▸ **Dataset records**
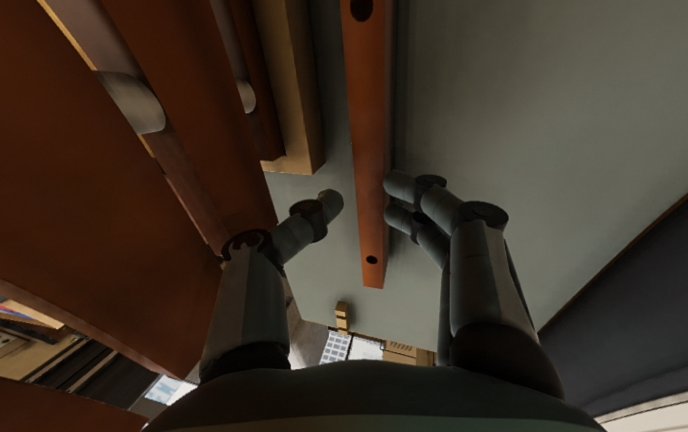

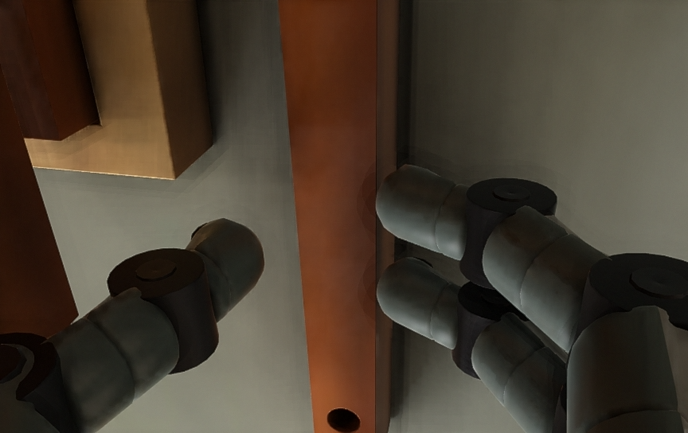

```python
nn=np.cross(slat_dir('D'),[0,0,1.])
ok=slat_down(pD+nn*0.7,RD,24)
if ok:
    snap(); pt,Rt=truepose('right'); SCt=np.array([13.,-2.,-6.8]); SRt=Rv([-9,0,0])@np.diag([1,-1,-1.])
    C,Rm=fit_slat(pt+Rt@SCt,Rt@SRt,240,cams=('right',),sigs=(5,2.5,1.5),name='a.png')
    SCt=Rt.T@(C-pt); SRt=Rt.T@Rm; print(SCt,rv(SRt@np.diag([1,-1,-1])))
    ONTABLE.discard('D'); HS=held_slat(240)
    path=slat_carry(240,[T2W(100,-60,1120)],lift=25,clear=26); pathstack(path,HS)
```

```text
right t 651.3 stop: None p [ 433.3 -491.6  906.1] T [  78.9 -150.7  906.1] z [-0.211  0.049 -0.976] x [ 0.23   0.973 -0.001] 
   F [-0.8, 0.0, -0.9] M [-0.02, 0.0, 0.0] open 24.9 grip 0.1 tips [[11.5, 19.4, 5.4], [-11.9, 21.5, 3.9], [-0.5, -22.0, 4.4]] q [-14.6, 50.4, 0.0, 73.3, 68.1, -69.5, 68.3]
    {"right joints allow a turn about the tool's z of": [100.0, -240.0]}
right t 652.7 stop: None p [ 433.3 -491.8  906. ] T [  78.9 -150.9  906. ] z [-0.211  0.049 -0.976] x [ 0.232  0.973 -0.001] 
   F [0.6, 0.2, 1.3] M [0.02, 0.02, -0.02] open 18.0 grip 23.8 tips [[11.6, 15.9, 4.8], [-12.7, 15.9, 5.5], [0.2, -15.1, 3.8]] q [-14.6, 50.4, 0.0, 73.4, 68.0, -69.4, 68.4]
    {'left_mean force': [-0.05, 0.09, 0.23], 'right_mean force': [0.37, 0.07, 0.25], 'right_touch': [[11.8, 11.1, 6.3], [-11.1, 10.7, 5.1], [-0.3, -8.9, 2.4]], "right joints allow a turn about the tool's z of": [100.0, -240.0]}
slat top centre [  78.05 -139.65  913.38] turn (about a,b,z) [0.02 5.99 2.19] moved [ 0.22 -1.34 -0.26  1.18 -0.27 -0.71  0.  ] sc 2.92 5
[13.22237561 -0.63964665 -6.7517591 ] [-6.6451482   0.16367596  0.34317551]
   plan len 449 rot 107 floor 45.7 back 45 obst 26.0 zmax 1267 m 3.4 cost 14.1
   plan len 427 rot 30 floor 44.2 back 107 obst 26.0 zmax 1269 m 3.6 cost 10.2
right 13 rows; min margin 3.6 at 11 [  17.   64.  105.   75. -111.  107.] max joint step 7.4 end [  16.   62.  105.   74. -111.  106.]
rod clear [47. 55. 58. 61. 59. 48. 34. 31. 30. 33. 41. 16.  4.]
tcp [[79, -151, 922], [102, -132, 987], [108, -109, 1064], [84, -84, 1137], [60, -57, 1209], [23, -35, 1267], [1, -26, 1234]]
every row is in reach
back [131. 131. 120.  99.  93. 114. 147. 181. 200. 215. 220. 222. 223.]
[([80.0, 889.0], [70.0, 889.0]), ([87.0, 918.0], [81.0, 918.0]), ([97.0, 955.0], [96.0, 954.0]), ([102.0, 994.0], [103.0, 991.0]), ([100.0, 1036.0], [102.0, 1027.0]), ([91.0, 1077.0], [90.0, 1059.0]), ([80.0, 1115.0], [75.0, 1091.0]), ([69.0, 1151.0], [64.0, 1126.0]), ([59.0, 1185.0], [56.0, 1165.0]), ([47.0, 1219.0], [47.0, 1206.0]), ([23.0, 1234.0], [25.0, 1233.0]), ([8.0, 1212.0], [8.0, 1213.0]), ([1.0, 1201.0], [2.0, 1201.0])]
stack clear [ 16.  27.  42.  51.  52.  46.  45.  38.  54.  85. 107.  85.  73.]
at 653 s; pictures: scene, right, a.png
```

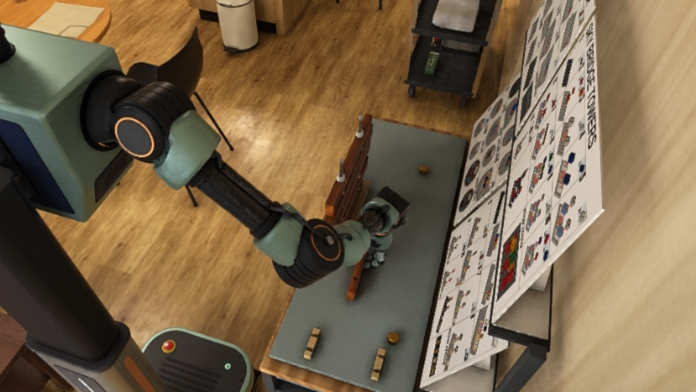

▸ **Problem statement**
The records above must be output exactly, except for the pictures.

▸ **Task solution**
```python
nn=np.cross(slat_dir('D'),[0,0,1.])
ok=slat_down(pD+nn*0.7,RD,24)
if ok:
    snap(); pt,Rt=truepose('right'); SCt=np.array([13.,-2.,-6.8]); SRt=Rv([-9,0,0])@np.diag([1,-1,-1.])
    C,Rm=fit_slat(pt+Rt@SCt,Rt@SRt,240,cams=('right',),sigs=(5,2.5,1.5),name='a.png')
    SCt=Rt.T@(C-pt); SRt=Rt.T@Rm; print(SCt,rv(SRt@np.diag([1,-1,-1])))
    ONTABLE.discard('D'); HS=held_slat(240)
    path=slat_carry(240,[T2W(100,-60,1120)],lift=25,clear=26); pathstack(path,HS)
```

```text
right t 651.3 stop: None p [ 433.3 -491.6  906.1] T [  78.9 -150.7  906.1] z [-0.211  0.049 -0.976] x [ 0.23   0.973 -0.001] 
   F [-0.8, 0.0, -0.9] M [-0.02, 0.0, 0.0] open 24.9 grip 0.1 tips [[11.5, 19.4, 5.4], [-11.9, 21.5, 3.9], [-0.5, -22.0, 4.4]] q [-14.6, 50.4, 0.0, 73.3, 68.1, -69.5, 68.3]
    {"right joints allow a turn about the tool's z of": [100.0, -240.0]}
right t 652.7 stop: None p [ 433.3 -491.8  906. ] T [  78.9 -150.9  906. ] z [-0.211  0.049 -0.976] x [ 0.232  0.973 -0.001] 
   F [0.6, 0.2, 1.3] M [0.02, 0.02, -0.02] open 18.0 grip 23.8 tips [[11.6, 15.9, 4.8], [-12.7, 15.9, 5.5], [0.2, -15.1, 3.8]] q [-14.6, 50.4, 0.0, 73.4, 68.0, -69.4, 68.4]
    {'left_mean force': [-0.05, 0.09, 0.23], 'right_mean force': [0.37, 0.07, 0.25], 'right_touch': [[11.8, 11.1, 6.3], [-11.1, 10.7, 5.1], [-0.3, -8.9, 2.4]], "right joints allow a turn about the tool's z of": [100.0, -240.0]}
slat top centre [  78.05 -139.65  913.38] turn (about a,b,z) [0.02 5.99 2.19] moved [ 0.22 -1.34 -0.26  1.18 -0.27 -0.71  0.  ] sc 2.92 5
[13.22237561 -0.63964665 -6.7517591 ] [-6.6451482   0.16367596  0.34317551]
   plan len 449 rot 107 floor 45.7 back 45 obst 26.0 zmax 1267 m 3.4 cost 14.1
   plan len 427 rot 30 floor 44.2 back 107 obst 26.0 zmax 1269 m 3.6 cost 10.2
right 13 rows; min margin 3.6 at 11 [  17.   64.  105.   75. -111.  107.] max joint step 7.4 end [  16.   62.  105.   74. -111.  106.]
rod clear [47. 55. 58. 61. 59. 48. 34. 31. 30. 33. 41. 16.  4.]
tcp [[79, -151, 922], [102, -132, 987], [108, -109, 1064], [84, -84, 1137], [60, -57, 1209], [23, -35, 1267], [1, -26, 1234]]
every row is in reach
back [131. 131. 120.  99.  93. 114. 147. 181. 200. 215. 220. 222. 223.]
[([80.0, 889.0], [70.0, 889.0]), ([87.0, 918.0], [81.0, 918.0]), ([97.0, 955.0], [96.0, 954.0]), ([102.0, 994.0], [103.0, 991.0]), ([100.0, 1036.0], [102.0, 1027.0]), ([91.0, 1077.0], [90.0, 1059.0]), ([80.0, 1115.0], [75.0, 1091.0]), ([69.0, 1151.0], [64.0, 1126.0]), ([59.0, 1185.0], [56.0, 1165.0]), ([47.0, 1219.0], [47.0, 1206.0]), ([23.0, 1234.0], [25.0, 1233.0]), ([8.0, 1212.0], [8.0, 1213.0]), ([1.0, 1201.0], [2.0, 1201.0])]
stack clear [ 16.  27.  42.  51.  52.  46.  45.  38.  54.  85. 107.  85.  73.]
at 653 s; pictures: scene, right, a.png
```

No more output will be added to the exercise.